3 替えポジションあり、False toneあり
最後はこんな感じ
最後は替えポジション+本来出せない音の組み合わせです。
赤丸付いているD(レ)、この音本来なら4ポジション以外では出せません。他の替えポジションはありません。
そんな音をスライディングを楽にするために無理矢理他のポジションで出しちゃおう、という。
矢印の数は4つ
解説
1は最初のフレーズと同じ動きなので省略
2はDの音を口で(ピッチベンド)操作して2か3ポジションあたりで出す。そうすることによってBb(シb)まで1ストロークでいっちゃおう、というテクニック。
では実演
どうです?さらにスライドの動きが滑らかになったと思いません???どう?どう???
すみません、ここも勉強不足で正確な言い方わからないんです。
「False Tone」って言ったり「Fake note」って言ってみたり
要は「Pitch bend」っていうテクニックを使っています。
口だけで半音下や全音下の音を出します。
練習動画
2とか3あたりでDの音を出そうと頑張っています。
1,2,3のまとめ
ちなみに1番のパターン、速いバージョン(おそらく今の自分の限界。これ以上の速さは不自然になる)
3番の速いパターン、まだ速く吹けると思います
最後に
大事なことはこのようなテクニックを使うのが良い、ということではなく自分にとってより音楽的になるのであれば積極的に使えばいいし、使わなくても充分カッコよく吹ける人はそれでいいし、いっぱいいます。

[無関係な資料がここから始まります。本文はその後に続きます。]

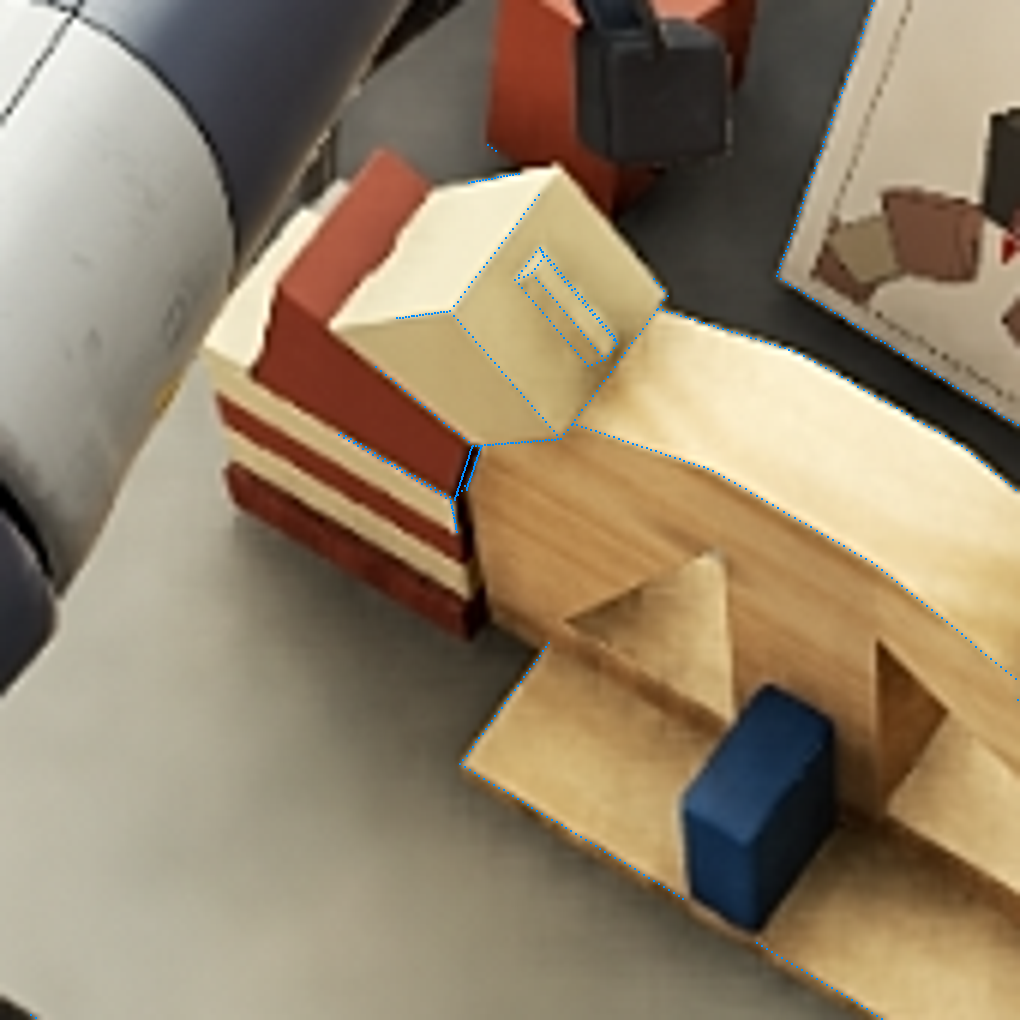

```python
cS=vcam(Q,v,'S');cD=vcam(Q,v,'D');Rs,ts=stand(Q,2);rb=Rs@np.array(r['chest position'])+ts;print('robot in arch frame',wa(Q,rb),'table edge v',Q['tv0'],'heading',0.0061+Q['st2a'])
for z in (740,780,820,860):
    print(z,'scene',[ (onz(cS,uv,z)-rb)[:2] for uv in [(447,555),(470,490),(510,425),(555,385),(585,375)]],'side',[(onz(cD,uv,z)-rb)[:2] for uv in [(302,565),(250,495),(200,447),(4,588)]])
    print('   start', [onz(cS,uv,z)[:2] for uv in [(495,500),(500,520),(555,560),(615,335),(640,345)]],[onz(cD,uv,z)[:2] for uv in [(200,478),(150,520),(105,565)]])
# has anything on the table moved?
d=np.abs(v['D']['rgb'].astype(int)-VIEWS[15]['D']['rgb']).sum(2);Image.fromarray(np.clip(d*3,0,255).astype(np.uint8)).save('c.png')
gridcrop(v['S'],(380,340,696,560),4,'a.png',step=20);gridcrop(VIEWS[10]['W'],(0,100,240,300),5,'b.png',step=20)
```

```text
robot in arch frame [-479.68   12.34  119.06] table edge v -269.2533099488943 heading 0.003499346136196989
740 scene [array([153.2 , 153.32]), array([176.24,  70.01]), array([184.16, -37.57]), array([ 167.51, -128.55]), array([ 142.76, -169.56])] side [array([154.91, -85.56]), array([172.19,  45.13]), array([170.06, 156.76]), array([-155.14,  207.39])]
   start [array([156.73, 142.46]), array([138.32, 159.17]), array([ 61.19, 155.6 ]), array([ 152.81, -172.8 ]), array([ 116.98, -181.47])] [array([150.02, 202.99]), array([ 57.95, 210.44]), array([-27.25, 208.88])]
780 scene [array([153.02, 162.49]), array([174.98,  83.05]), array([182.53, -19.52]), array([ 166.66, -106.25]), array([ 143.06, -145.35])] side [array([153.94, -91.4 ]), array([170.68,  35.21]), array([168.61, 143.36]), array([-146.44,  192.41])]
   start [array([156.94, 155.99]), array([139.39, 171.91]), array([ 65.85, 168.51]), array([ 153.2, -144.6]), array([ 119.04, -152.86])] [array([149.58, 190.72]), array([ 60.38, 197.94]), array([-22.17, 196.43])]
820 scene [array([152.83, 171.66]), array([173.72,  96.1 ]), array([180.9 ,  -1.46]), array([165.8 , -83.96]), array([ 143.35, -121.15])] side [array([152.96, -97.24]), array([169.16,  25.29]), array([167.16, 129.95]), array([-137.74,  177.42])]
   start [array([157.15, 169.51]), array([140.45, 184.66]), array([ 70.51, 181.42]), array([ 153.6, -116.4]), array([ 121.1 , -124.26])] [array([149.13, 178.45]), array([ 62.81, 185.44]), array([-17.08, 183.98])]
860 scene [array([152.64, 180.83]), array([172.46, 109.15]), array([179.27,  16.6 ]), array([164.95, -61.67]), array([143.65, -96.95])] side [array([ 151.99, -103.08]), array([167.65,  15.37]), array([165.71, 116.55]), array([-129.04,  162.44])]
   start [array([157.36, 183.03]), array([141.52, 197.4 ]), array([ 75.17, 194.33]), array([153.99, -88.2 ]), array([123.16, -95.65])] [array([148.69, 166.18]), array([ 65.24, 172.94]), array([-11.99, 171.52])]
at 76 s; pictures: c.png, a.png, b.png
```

使うにしても音楽のジャンルはかなり選ぶだろうし、私がやっているジャズではとても相性の良いテクニックかなと思って練習しています。
そしてジャズにしても何の音でもFalse toneで処理すれば良いわけでもなく、いくらスライディングを楽にするためとは言え「この音をFalse toneで処理したらおかしいよね」みたいなのはあります。ここらへんはやはり音楽を注意深く聴いているかということかなと。
あと長々と解説してますがこんな事を考えてアドリブ最中に実行することはできません。
アドリブ中は基本1番慣れ親しんだ最初のポジションでやっちゃいます。
ビッグバンドの譜面を吹くときにこのような考え方はとても役に立つかなと思っています。
アドリブでもこんなのが自然と出てくるようにこれからは頭を切り替えてトロンボーンを楽しんでいこうかなと。
今回これを書くにあたり自分の頭で考えてることを言語化する難しさを痛感しています。
初心者の方には易しくないですね。もっとわかりやすく書きたい。
いやあ難しい。けど楽しかった。
追記
いや、色々書いたけどなんだかんだでリズムがやはり大事なのです。